Why does not $\int_{-\infty}^\infty x\,\mathrm{d}x$ converge?

Question

It seems natural that it should converge, because for any $A\in\mathbb{R}$, $$\int_{-A}^A x\,\mathrm{d}x=\int_{-A}^0 x\,\mathrm{d}x+\int_0^A x\,\mathrm{d}x=\left[\frac{x^2}{2}\right]_{-A}^0+\left[\frac{x^2}{2}\right]_0^A=-\frac{(-A)^2}{2}+\frac{A^2}{2}=0.$$

So the integral is zero for every such value $A$, yet it doesn't converge, according to wolfram alpha. How come?

Answer 1

All that is true, but the definition of convergence of integrals of this type is

The integral $\int_{-\infty}^\infty f(x)\,dx$ converges if for each $a$ the integrals $\int_a^{\infty}f(x)\,dx$ and $\int_{-\infty}^a f(x)\,dx$ converge.
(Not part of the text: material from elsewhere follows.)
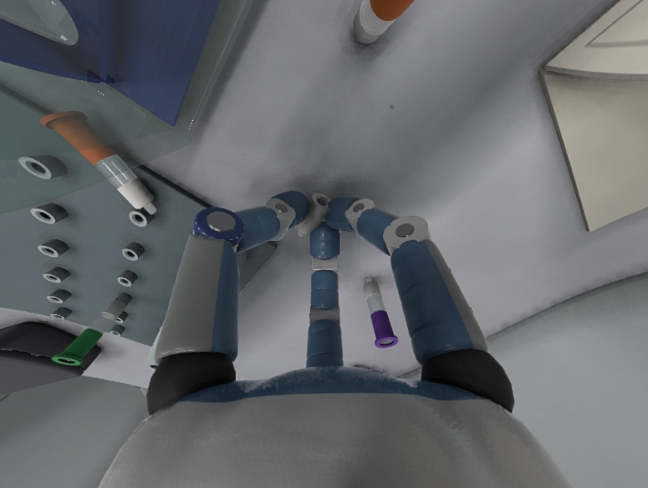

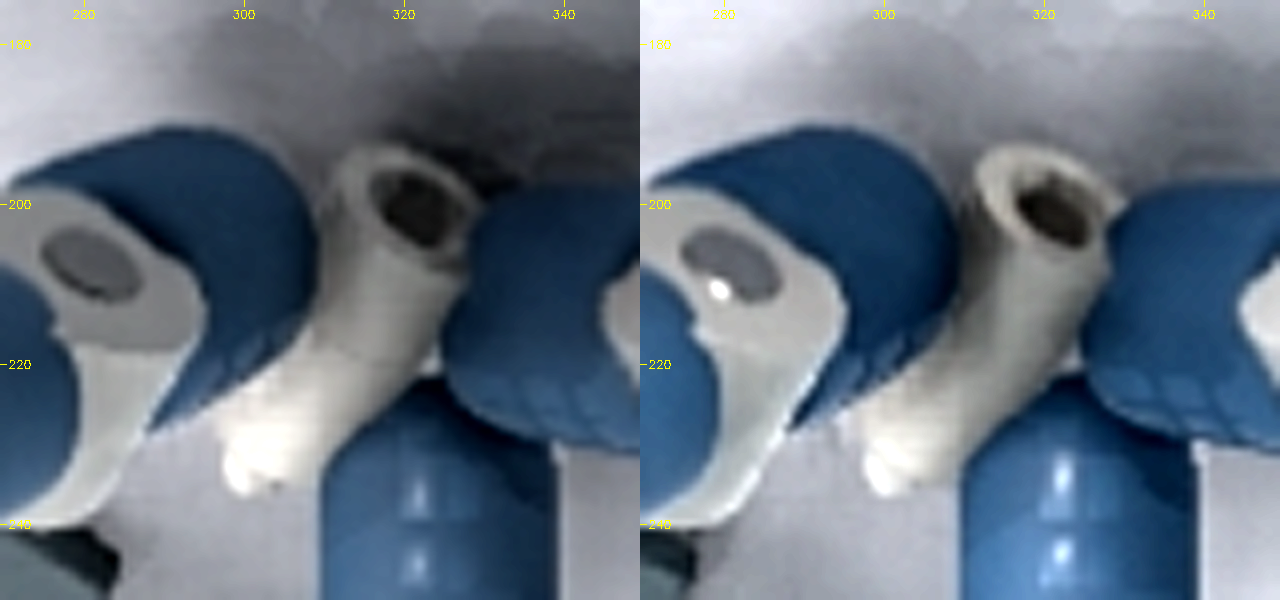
In this case $$ \int_{-\infty}^\infty f(x)\,dx=\int_{-\infty}^a f(x)\,dx+\int_a^{\infty}f(x)\,dx $$

Since neither $\int_0^\infty x\,dx$ or $\int_{-\infty}^0x\,dx$ converge, the two-sided improper integral does not converge.

Answer 2

• The integral $\displaystyle\int_{-\infty}^\infty x~dx$ diverges for the same reason that $\displaystyle\sum_{n=-\infty}^\infty n$ also diverges.

• You write that $\displaystyle\int_{-A}^Ax~dx=0$ for all real A. True enough! But $\displaystyle\int_{-A}^{A+B}x~dx\neq0$, for $B\neq0$.

$~\quad~$ Now, let $A\to\infty$ in the latter.